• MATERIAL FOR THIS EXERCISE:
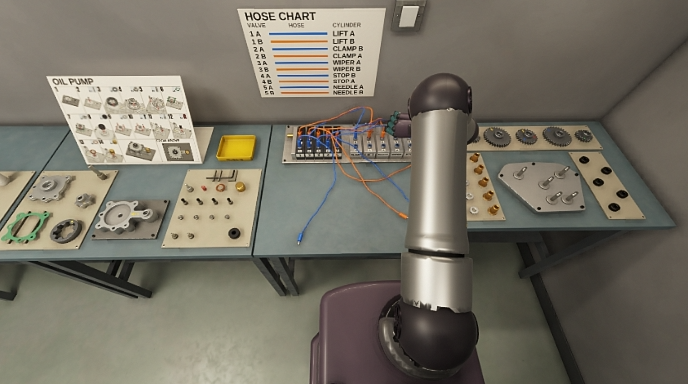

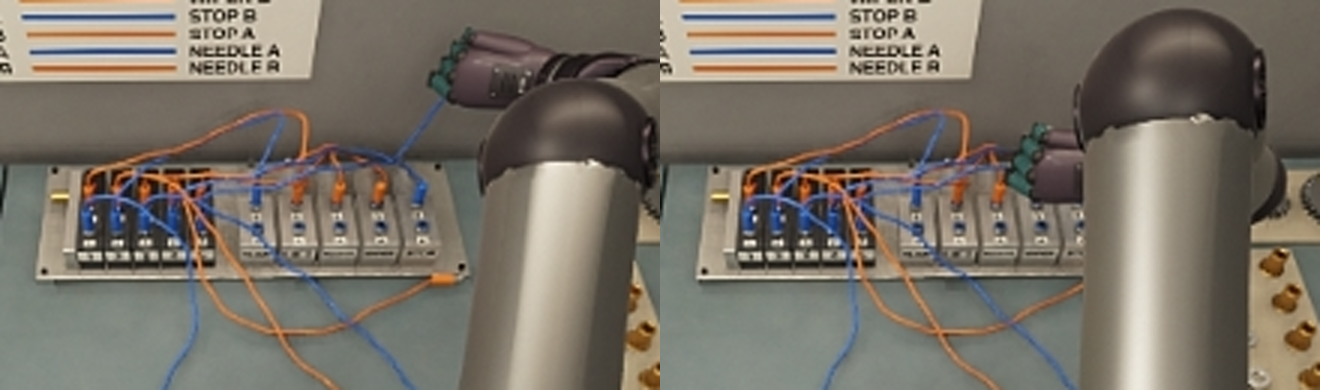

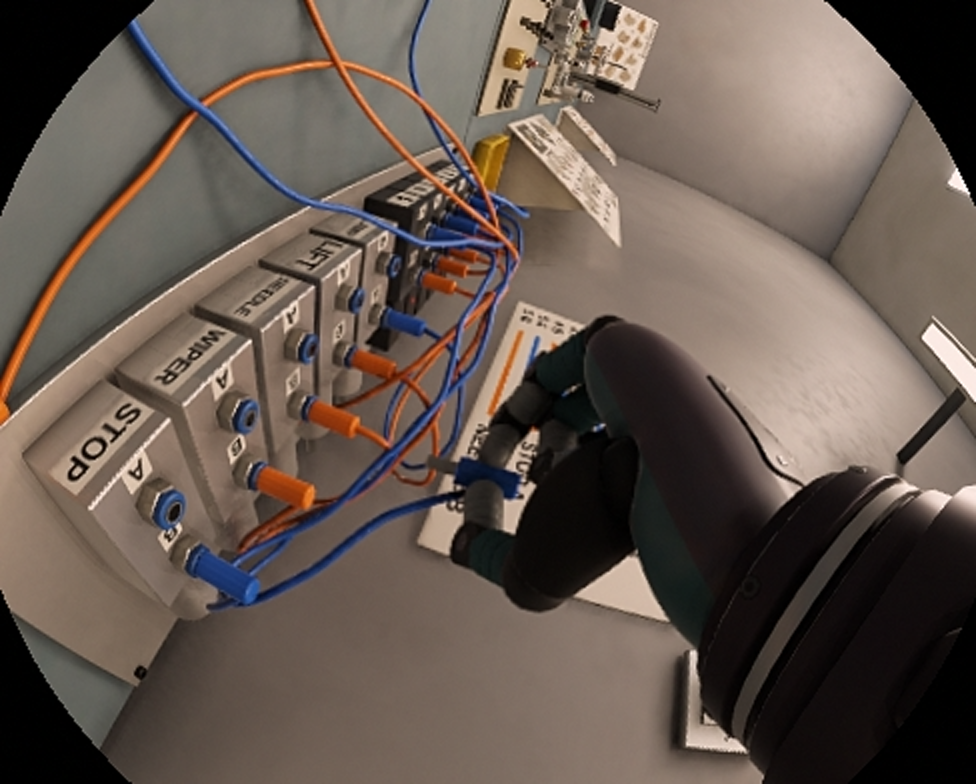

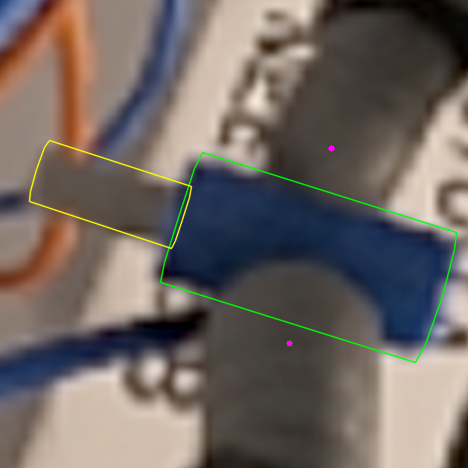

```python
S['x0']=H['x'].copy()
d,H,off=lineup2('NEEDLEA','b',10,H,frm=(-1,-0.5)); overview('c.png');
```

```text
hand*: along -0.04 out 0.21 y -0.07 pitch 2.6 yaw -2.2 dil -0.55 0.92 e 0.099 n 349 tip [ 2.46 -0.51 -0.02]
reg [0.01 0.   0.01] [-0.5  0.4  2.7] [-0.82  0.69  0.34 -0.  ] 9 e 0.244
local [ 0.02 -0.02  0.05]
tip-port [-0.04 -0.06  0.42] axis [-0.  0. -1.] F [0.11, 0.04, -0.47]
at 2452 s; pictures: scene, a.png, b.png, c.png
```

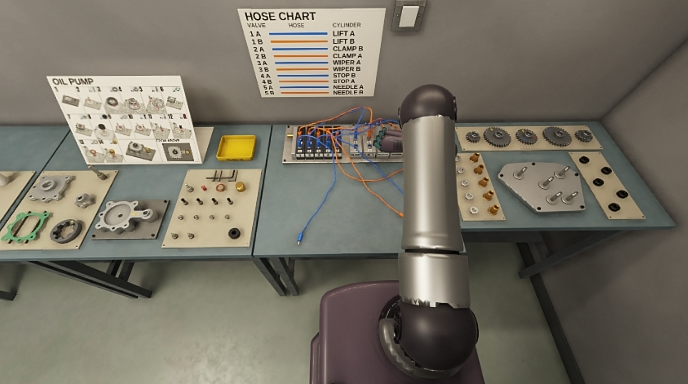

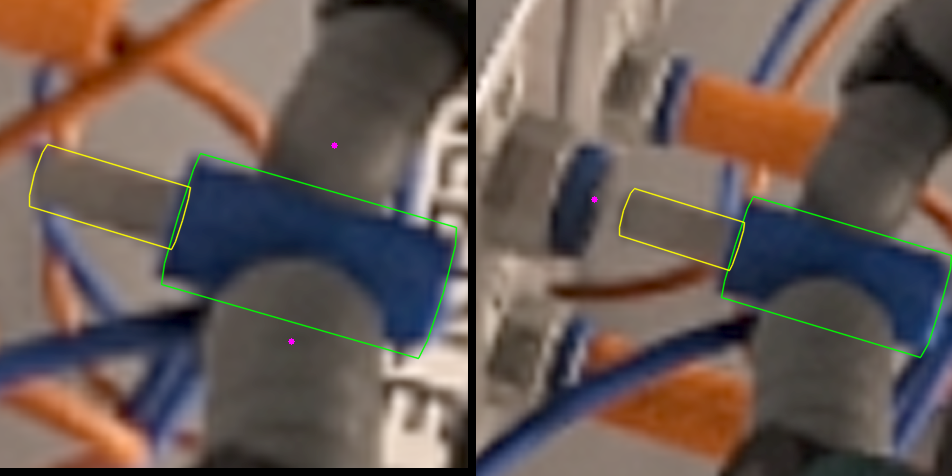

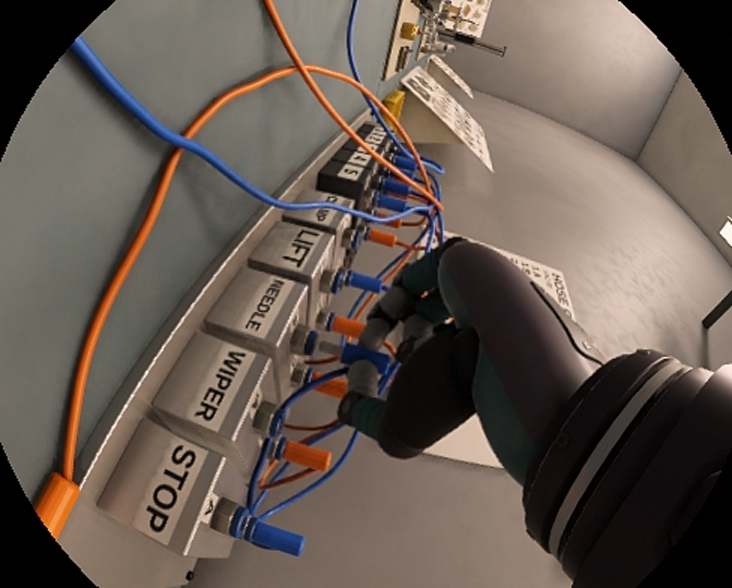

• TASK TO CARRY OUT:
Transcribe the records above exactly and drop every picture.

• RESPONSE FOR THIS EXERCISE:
```python
S['x0']=H['x'].copy()
d,H,off=lineup2('NEEDLEA','b',10,H,frm=(-1,-0.5)); overview('c.png');
```

```text
hand*: along -0.04 out 0.21 y -0.07 pitch 2.6 yaw -2.2 dil -0.55 0.92 e 0.099 n 349 tip [ 2.46 -0.51 -0.02]
reg [0.01 0.   0.01] [-0.5  0.4  2.7] [-0.82  0.69  0.34 -0.  ] 9 e 0.244
local [ 0.02 -0.02  0.05]
tip-port [-0.04 -0.06  0.42] axis [-0.  0. -1.] F [0.11, 0.04, -0.47]
at 2452 s; pictures: scene, a.png, b.png, c.png
```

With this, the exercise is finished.